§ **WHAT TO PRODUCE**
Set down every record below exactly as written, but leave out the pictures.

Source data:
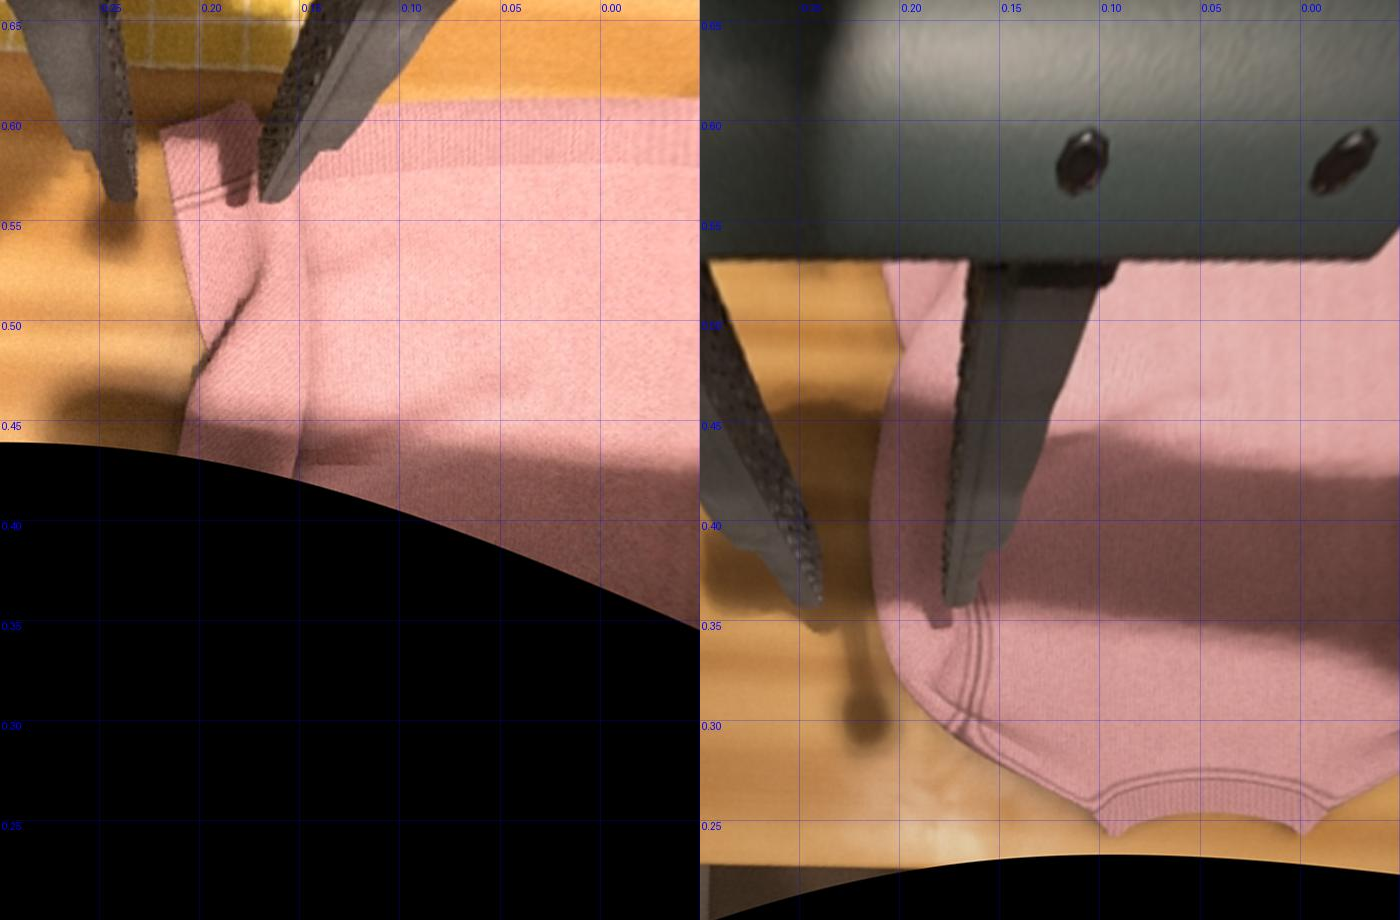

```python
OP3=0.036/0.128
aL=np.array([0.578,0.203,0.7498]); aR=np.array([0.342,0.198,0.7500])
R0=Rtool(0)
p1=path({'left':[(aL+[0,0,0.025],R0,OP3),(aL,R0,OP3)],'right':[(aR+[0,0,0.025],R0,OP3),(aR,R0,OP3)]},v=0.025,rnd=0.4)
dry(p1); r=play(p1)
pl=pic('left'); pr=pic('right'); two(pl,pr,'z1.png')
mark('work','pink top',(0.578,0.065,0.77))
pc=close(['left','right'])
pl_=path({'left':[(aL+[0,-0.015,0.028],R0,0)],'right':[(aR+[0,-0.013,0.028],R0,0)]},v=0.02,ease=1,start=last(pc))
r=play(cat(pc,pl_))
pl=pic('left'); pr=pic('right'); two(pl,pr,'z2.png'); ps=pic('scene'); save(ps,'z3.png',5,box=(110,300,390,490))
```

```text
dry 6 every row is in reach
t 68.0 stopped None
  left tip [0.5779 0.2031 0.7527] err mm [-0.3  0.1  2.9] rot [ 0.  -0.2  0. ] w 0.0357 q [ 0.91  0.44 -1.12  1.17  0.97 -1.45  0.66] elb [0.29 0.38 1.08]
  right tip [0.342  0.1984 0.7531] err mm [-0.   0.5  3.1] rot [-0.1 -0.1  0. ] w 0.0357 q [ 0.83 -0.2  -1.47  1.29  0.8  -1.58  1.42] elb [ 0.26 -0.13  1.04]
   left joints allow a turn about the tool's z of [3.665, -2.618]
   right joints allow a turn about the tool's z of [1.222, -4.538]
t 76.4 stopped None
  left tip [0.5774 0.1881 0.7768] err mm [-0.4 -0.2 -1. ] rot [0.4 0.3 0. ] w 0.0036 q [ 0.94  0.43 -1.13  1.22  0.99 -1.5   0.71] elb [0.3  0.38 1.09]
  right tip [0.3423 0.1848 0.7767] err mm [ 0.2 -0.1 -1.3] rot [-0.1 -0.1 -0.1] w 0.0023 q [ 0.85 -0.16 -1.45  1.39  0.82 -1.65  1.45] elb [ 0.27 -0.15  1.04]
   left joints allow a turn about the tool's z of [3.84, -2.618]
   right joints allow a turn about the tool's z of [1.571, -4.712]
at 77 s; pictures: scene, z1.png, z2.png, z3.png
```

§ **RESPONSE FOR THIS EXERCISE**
```python
OP3=0.036/0.128
aL=np.array([0.578,0.203,0.7498]); aR=np.array([0.342,0.198,0.7500])
R0=Rtool(0)
p1=path({'left':[(aL+[0,0,0.025],R0,OP3),(aL,R0,OP3)],'right':[(aR+[0,0,0.025],R0,OP3),(aR,R0,OP3)]},v=0.025,rnd=0.4)
dry(p1); r=play(p1)
pl=pic('left'); pr=pic('right'); two(pl,pr,'z1.png')
mark('work','pink top',(0.578,0.065,0.77))
pc=close(['left','right'])
pl_=path({'left':[(aL+[0,-0.015,0.028],R0,0)],'right':[(aR+[0,-0.013,0.028],R0,0)]},v=0.02,ease=1,start=last(pc))
r=play(cat(pc,pl_))
pl=pic('left'); pr=pic('right'); two(pl,pr,'z2.png'); ps=pic('scene'); save(ps,'z3.png',5,box=(110,300,390,490))
```

```text
dry 6 every row is in reach
t 68.0 stopped None
  left tip [0.5779 0.2031 0.7527] err mm [-0.3  0.1  2.9] rot [ 0.  -0.2  0. ] w 0.0357 q [ 0.91  0.44 -1.12  1.17  0.97 -1.45  0.66] elb [0.29 0.38 1.08]
  right tip [0.342  0.1984 0.7531] err mm [-0.   0.5  3.1] rot [-0.1 -0.1  0. ] w 0.0357 q [ 0.83 -0.2  -1.47  1.29  0.8  -1.58  1.42] elb [ 0.26 -0.13  1.04]
   left joints allow a turn about the tool's z of [3.665, -2.618]
   right joints allow a turn about the tool's z of [1.222, -4.538]
t 76.4 stopped None
  left tip [0.5774 0.1881 0.7768] err mm [-0.4 -0.2 -1. ] rot [0.4 0.3 0. ] w 0.0036 q [ 0.94  0.43 -1.13  1.22  0.99 -1.5   0.71] elb [0.3  0.38 1.09]
  right tip [0.3423 0.1848 0.7767] err mm [ 0.2 -0.1 -1.3] rot [-0.1 -0.1 -0.1] w 0.0023 q [ 0.85 -0.16 -1.45  1.39  0.82 -1.65  1.45] elb [ 0.27 -0.15  1.04]
   left joints allow a turn about the tool's z of [3.84, -2.618]
   right joints allow a turn about the tool's z of [1.571, -4.712]
at 77 s; pictures: scene, z1.png, z2.png, z3.png
```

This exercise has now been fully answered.